- Born: Alan David Baddeley 23 March 1934 (age 91) Leeds, Yorkshire, England
- Education: University College London Princeton University University of Cambridge (PhD)
- Known for: Neuropsychological tests, Baddeley's model of working memory
- Scientific career
- Institutions: University of York
- Thesis: The Influence of Acoustic and Semantic Similarity on Long-term Memory for Word Sequences (1962)

= Alan Baddeley =

British psychologist (born 1934)

Alan David Baddeley CBE FRS (born 23 March 1934) is a British psychologist. He is known for his research on memory and for developing the three-component model of working memory. He is a professor of psychology at the University of York.

== Biography ==
Baddeley was born in Leeds, Yorkshire on 23 March 1934. He lived there with his parents, Donald and Nellie Baddeley, until leaving for university. He decided to study psychology and was originally interested in psychoanalysis. Later he changed his focus to evidence-based psychology. In 1956, Baddeley went to the United States of America to continue his studies. After spending a year in America, he returned home. He then went to Cambridge, where he met and married Hilary Ann White. Baddeley and his wife have three sons.

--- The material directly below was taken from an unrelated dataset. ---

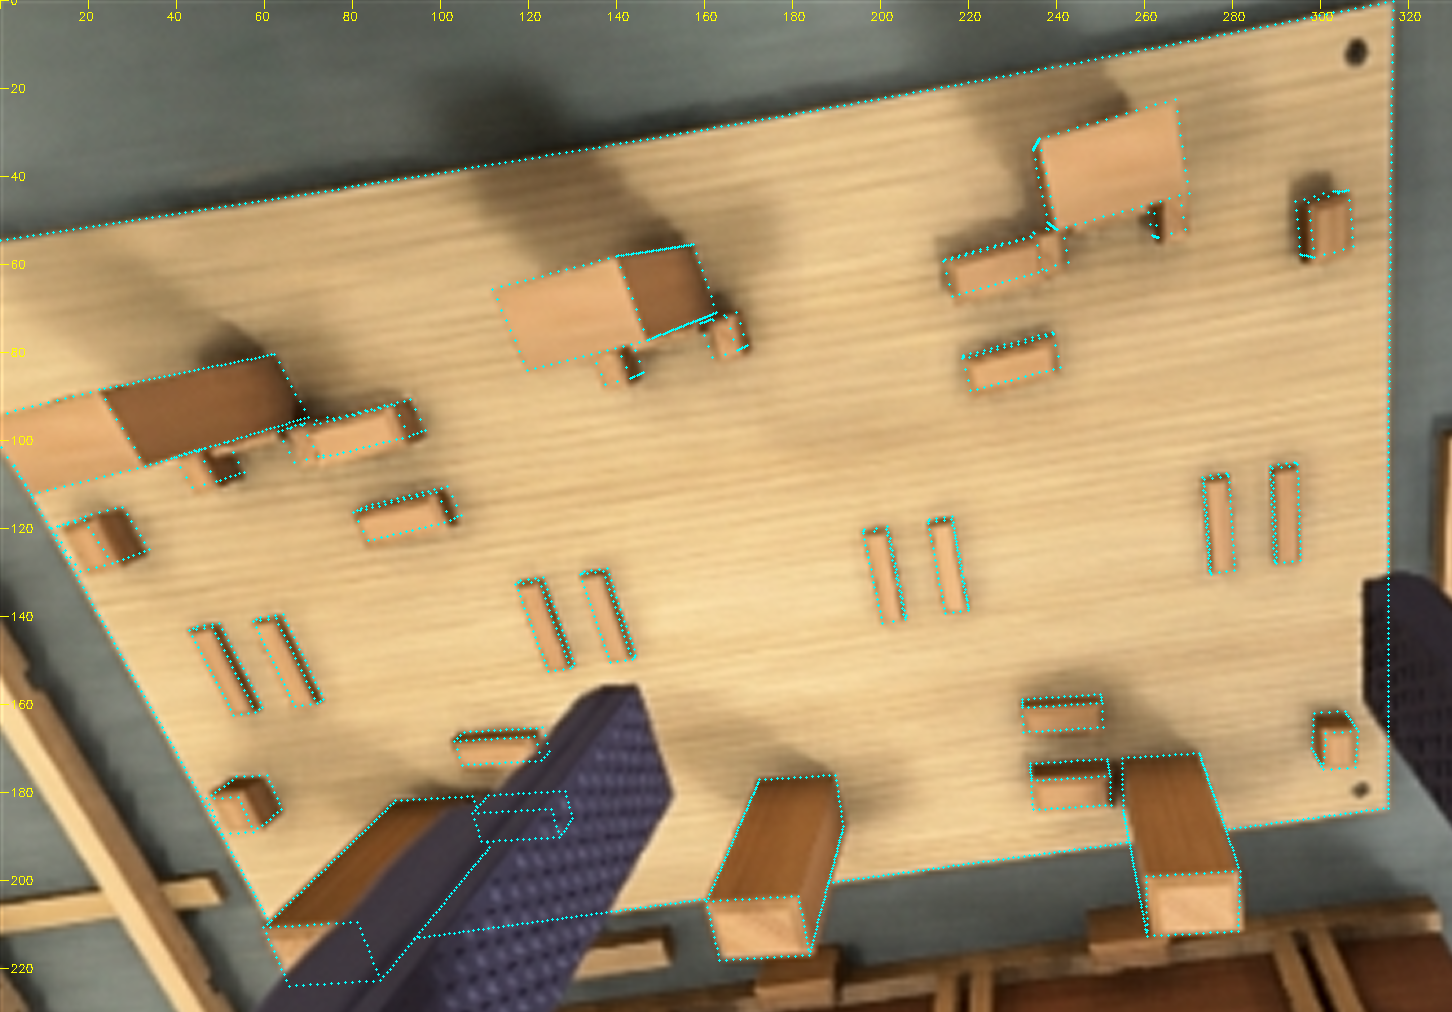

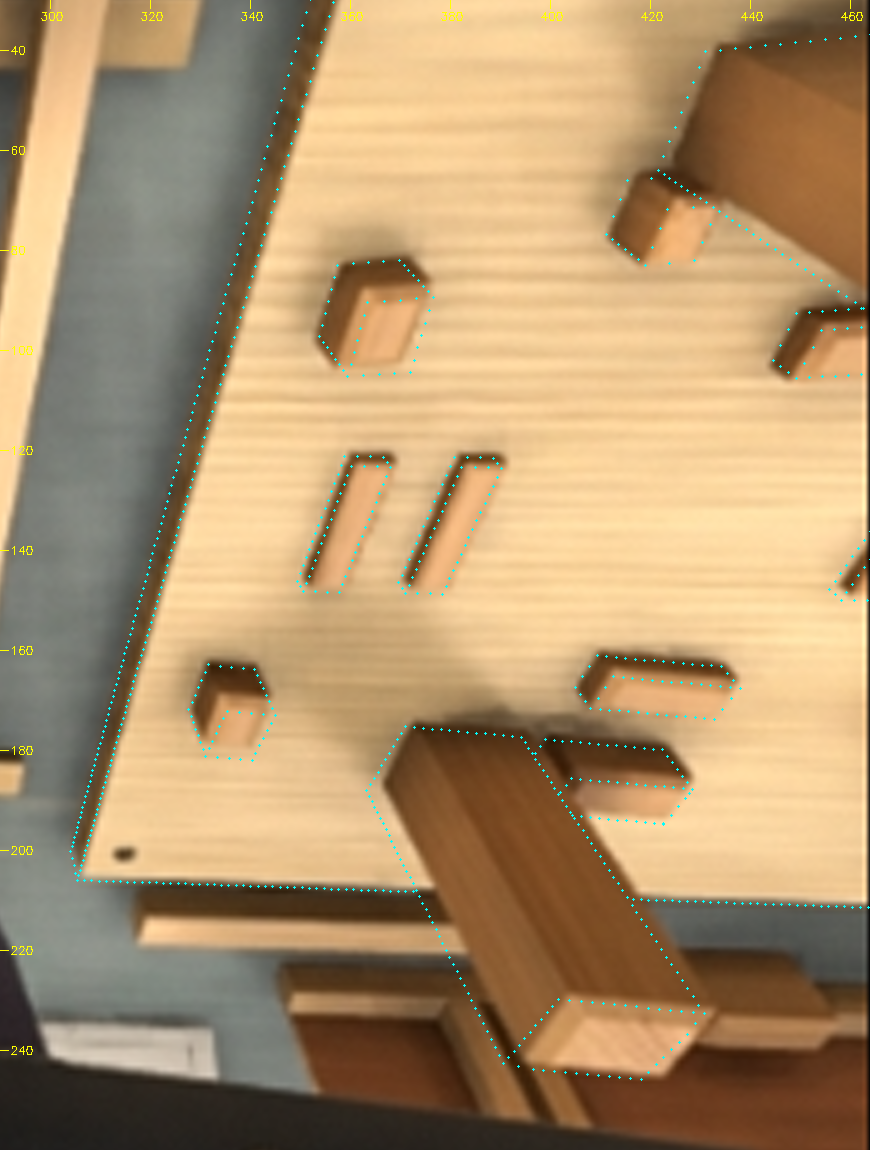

Baddeley has taught and conducted research at University of Sussex, University of Stirling, MRC Applied Psychology Unit, Churchill College, University of Cambridge, and University of Bristol. He is currently a professor of psychology at the University of York.

==Education==
Baddeley attended the University College London from 1953 to 1956. He then obtained an MA from Princeton University's Department of Psychology in 1957. He earned a PhD from University of Cambridge in 1962. He has been awarded Honorary Doctorates by University of Essex in 1999, Plymouth University in 2000, and University of Bristol in 2019.

==Career and research==
In 1974, working with Graham Hitch, Baddeley developed an influential model of working memory called Baddeley's model of working memory, which argues for the existence of multiple short-term memory stores and a separate interacting system for manipulating the content of these stores. There are three components of this model: the phonological loop, the central executive, and the visuospatial sketch pad. In 2000, Baddeley suggested adding a fourth component to his memory model called the episodic buffer. The model accounts for much of the empirical data on short-term retention and manipulation of information.
His landmark study in 1975 on the capacity of short-term memory showed that people remembered more short words than long words in a recall test. This was called the word length effect and it demonstrated that pronunciation time rather than number of items determines the capacity of verbal short-term memory. This study also found that when participants repeated an irrelevant sound while reading the words, the word length effect does not happen.

Working with Barbara Wilson, Baddeley also did several important studies on amnesia and memory. They studied patients with temporal lobe damage that caused memory problems. Results of such studies provide evidence that short-term and long-term memory are not one system. The amnesia patients had normal short-term memory but impaired long-term memory.

Baddeley has also done research studies using divers and various underwater conditions. He studied the effects of depth and pressure on dexterity, the impact of temperature on response time, and context-dependent memory on land and underwater.

Baddeley was the director of the Cognition and Brain Sciences Unit, a branch of the UK Medical Research Council, based in Cambridge, from 1974 - 1997. He was elected a Fellow of the Royal Society in 1993 and in 1996, was elected a Foreign Honorary Member of the American Academy of Arts and Sciences. In 2001, Baddeley received the American Psychological Association (APA) Award for Distinguished Scientific Contributions. Baddeley was given the Lifetime Achievement Award by the British Psychological Society in 2012. He also received the Major Advancement in Psychological Science Prize from the International Union of Psychological Science in 2016.

===Other notable works===
Baddeley has also part authored a number of neuropsychological tests including the Doors and People, Children's Test of Nonword Repetition (CN REP), the Rivermead Behavioural Memory Test (RBMT), Autobiographical Memory Interview (AMI), Visual Patterns Test (VPT) and the Speed and Capacity of Language Processing Test (SCOLP).

Baddeley was involved in the design of United Kingdom postcodes, and was one of the founders of the European Society for Cognitive Psychology.